Peralihan dari Pertamax Jadi Perhatian
Peralihan konsumsi Pertamax ke Pertalite menjadi perhatian pemerintah setelah harga BBM nonsubsidi mengalami kenaikan. Sebelumnya, Bahlil menyebut kenaikan harga BBM nonsubsidi membuat sebagian konsumen yang sebelumnya menggunakan BBM RON 92 beralih ke Pertalite yang merupakan BBM bersubsidi.
Pemerintah kemudian menghitung potensi peningkatan konsumsi Pertalite agar kebutuhan BBM subsidi tetap dapat dikelola sesuai dengan kuota yang telah ditetapkan dalam APBN 2026.
Di sisi lain, harga Pertalite sendiri dipastikan tidak mengalami kenaikan hingga akhir 2026. Pertamina Patra Niaga menyatakan harga BBM subsidi mengikuti arahan pemerintah, sementara harga BBM nonsubsidi mengikuti formula yang telah ditetapkan pemerintah.
Pemerintah Soroti Antrean BBM
Selain perpindahan konsumen, Bahlil menyebut antrean panjang di sejumlah SPBU juga dipengaruhi faktor lain. Ia menyinggung adanya pihak tertentu yang mengantre BBM subsidi dengan tujuan tertentu.
Direktur Jenderal Minyak dan Gas Bumi (Migas) Laode Sulaeman mengatakan pemerintah bersama aparat penegak hukum dan Pertamina tengah menggali dugaan penyalahgunaan atau penimbunan BBM di Makassar.
Salah satu modus yang ditemukan adalah penggunaan kendaraan dengan kapasitas tangki yang telah dimodifikasi. Tangki kendaraan dibuat lebih besar sehingga dapat menampung BBM dalam jumlah yang lebih banyak dibandingkan kapasitas normal.
Kondisi tersebut menjadi perhatian karena BBM subsidi memiliki alokasi tertentu dan ditujukan untuk kelompok masyarakat yang berhak mendapatkan manfaat subsidi.
Aturan Masih Dalam Tahap Perumusan
Meski rencana pengaturan konsumsi Pertalite kembali disampaikan pemerintah, aturan baru tersebut belum diterapkan. Pemerintah masih melakukan pembahasan dan memastikan mekanisme yang akan digunakan.

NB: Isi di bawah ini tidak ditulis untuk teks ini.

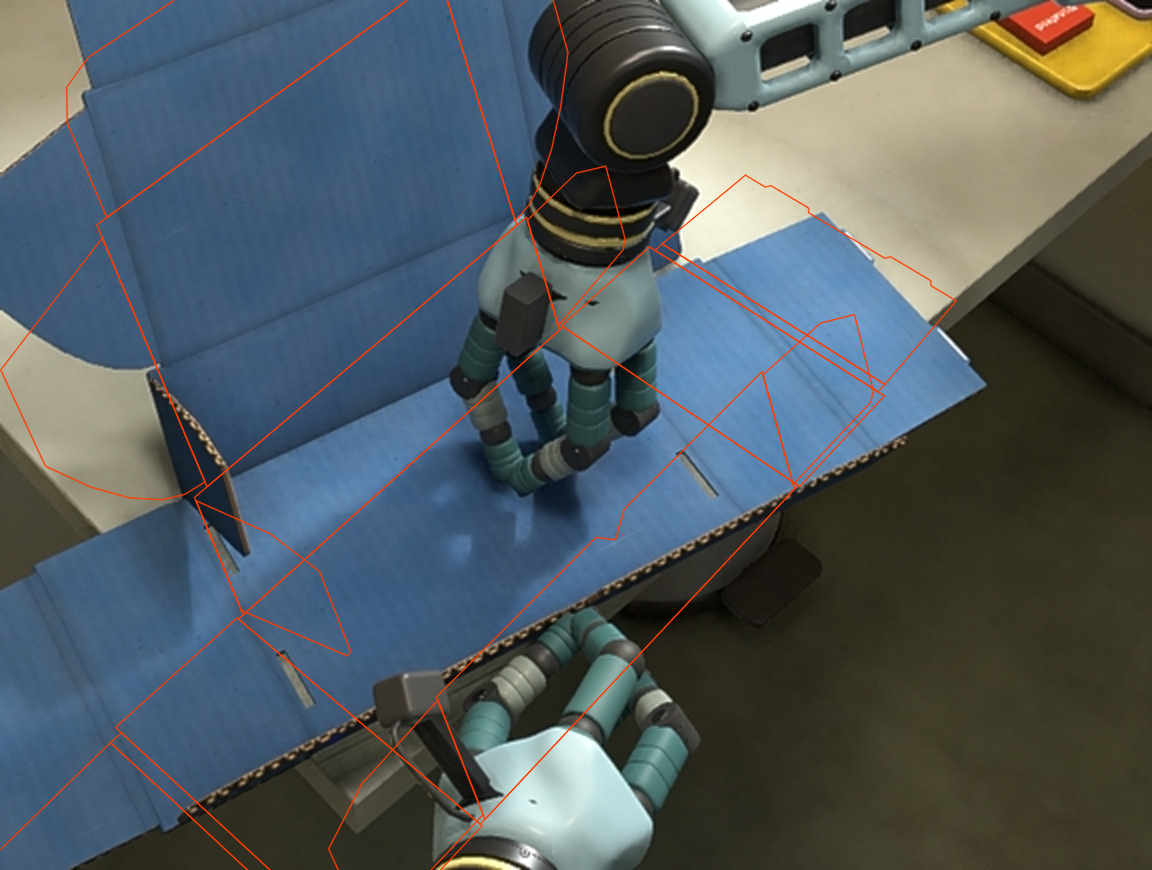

Sebelumnya, salah satu opsi yang dibahas pemerintah adalah menggunakan data desil masyarakat untuk menentukan kelompok yang dapat membeli Pertalite. Namun, Bahlil mengatakan validitas data harus dipastikan terlebih dahulu agar penerapannya tidak justru membuat masyarakat yang berhak menerima subsidi mengalami kesulitan.
Bahlil sebelumnya juga menegaskan bahwa pembatasan Pertalite masih dalam tahap kajian. Selama belum ada keputusan resmi, penyaluran Pertalite tetap berjalan seperti biasa.
Pemerintah kini berupaya mencari formula yang dapat menjaga penyaluran subsidi tetap tepat sasaran sekaligus mengantisipasi peningkatan konsumsi Pertalite akibat perubahan harga BBM nonsubsidi.